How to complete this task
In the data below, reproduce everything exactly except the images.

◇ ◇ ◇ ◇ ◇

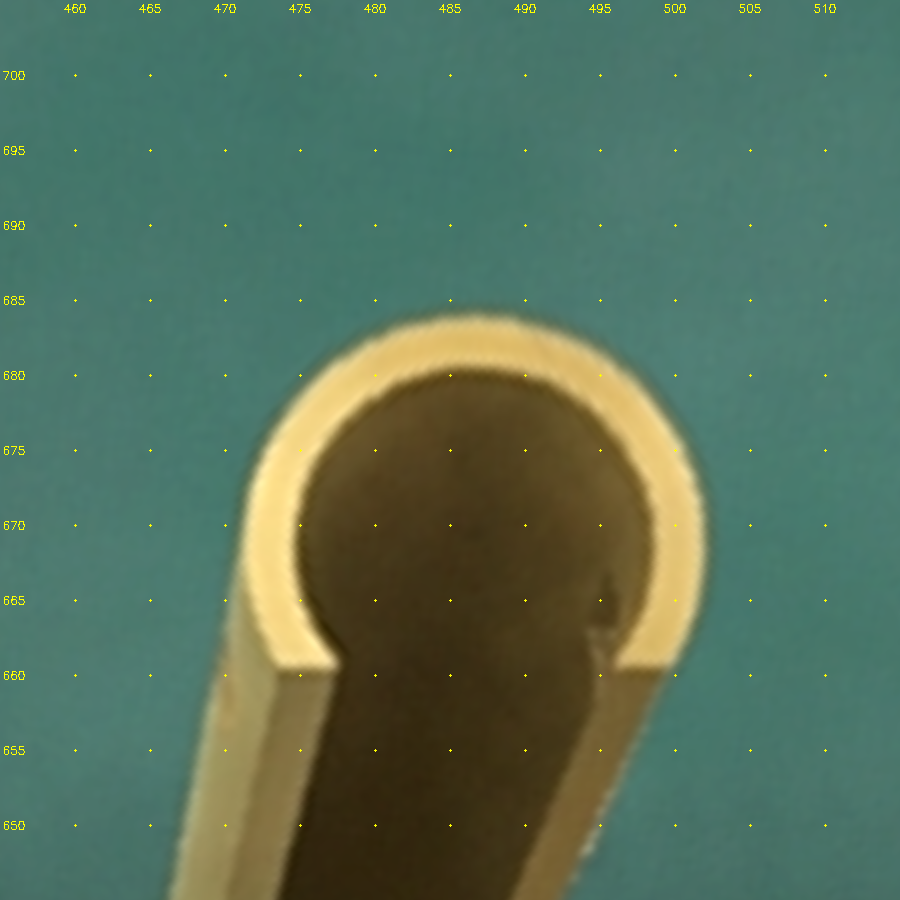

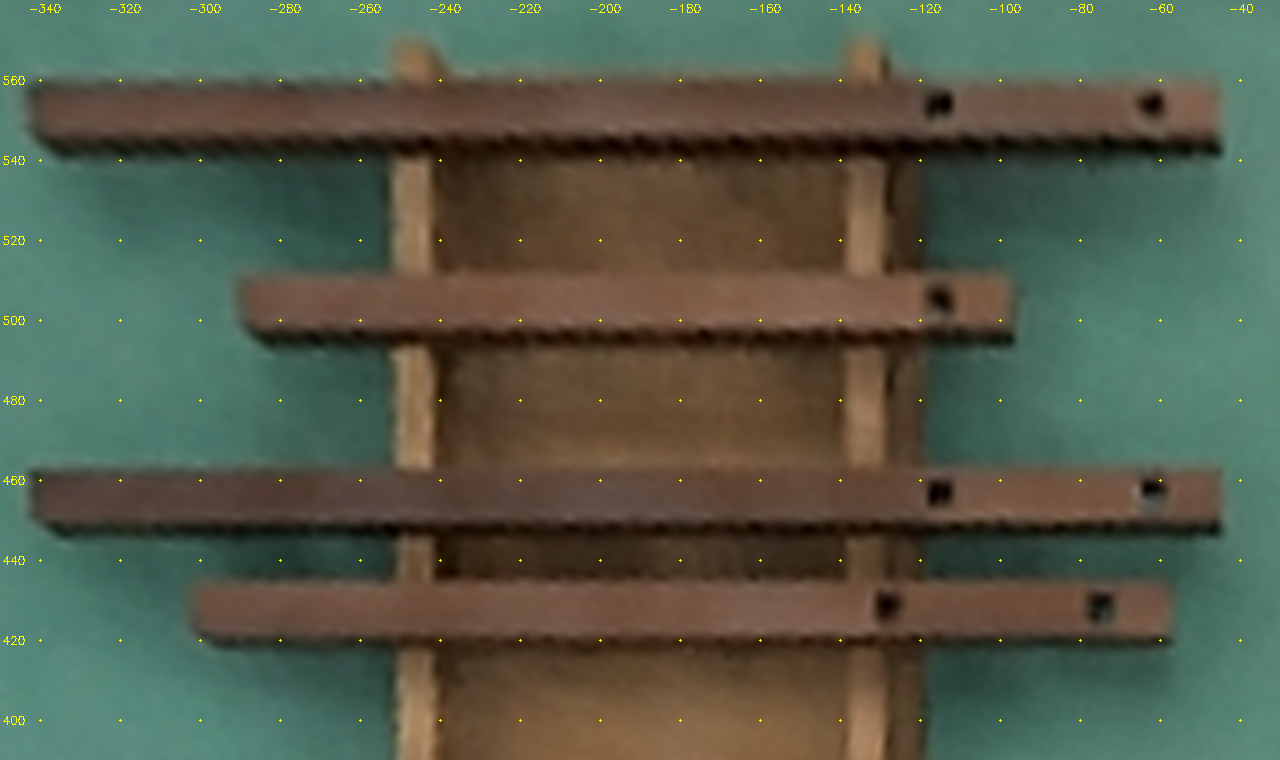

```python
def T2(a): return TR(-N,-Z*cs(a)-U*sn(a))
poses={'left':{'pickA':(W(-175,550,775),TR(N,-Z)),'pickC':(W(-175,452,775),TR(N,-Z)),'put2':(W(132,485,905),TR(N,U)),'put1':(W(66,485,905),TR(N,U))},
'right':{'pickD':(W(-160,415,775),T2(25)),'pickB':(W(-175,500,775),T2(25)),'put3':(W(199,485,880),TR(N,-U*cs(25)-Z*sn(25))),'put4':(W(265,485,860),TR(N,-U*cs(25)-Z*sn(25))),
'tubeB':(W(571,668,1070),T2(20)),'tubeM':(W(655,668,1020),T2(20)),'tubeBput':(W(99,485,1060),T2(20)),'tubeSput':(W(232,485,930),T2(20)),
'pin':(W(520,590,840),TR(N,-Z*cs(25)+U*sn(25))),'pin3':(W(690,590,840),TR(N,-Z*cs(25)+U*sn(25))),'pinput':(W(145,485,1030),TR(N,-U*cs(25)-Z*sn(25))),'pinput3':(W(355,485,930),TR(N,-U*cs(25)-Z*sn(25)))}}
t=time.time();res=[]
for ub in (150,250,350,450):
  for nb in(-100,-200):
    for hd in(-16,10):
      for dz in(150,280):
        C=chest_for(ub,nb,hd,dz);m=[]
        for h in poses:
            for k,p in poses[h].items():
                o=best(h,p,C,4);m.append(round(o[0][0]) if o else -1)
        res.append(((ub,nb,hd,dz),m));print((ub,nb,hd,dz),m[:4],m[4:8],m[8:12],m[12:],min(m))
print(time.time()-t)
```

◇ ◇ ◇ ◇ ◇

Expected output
```python
def T2(a): return TR(-N,-Z*cs(a)-U*sn(a))
poses={'left':{'pickA':(W(-175,550,775),TR(N,-Z)),'pickC':(W(-175,452,775),TR(N,-Z)),'put2':(W(132,485,905),TR(N,U)),'put1':(W(66,485,905),TR(N,U))},
'right':{'pickD':(W(-160,415,775),T2(25)),'pickB':(W(-175,500,775),T2(25)),'put3':(W(199,485,880),TR(N,-U*cs(25)-Z*sn(25))),'put4':(W(265,485,860),TR(N,-U*cs(25)-Z*sn(25))),
'tubeB':(W(571,668,1070),T2(20)),'tubeM':(W(655,668,1020),T2(20)),'tubeBput':(W(99,485,1060),T2(20)),'tubeSput':(W(232,485,930),T2(20)),
'pin':(W(520,590,840),TR(N,-Z*cs(25)+U*sn(25))),'pin3':(W(690,590,840),TR(N,-Z*cs(25)+U*sn(25))),'pinput':(W(145,485,1030),TR(N,-U*cs(25)-Z*sn(25))),'pinput3':(W(355,485,930),TR(N,-U*cs(25)-Z*sn(25)))}}
t=time.time();res=[]
for ub in (150,250,350,450):
  for nb in(-100,-200):
    for hd in(-16,10):
      for dz in(150,280):
        C=chest_for(ub,nb,hd,dz);m=[]
        for h in poses:
            for k,p in poses[h].items():
                o=best(h,p,C,4);m.append(round(o[0][0]) if o else -1)
        res.append(((ub,nb,hd,dz),m));print((ub,nb,hd,dz),m[:4],m[4:8],m[8:12],m[12:],min(m))
print(time.time()-t)
```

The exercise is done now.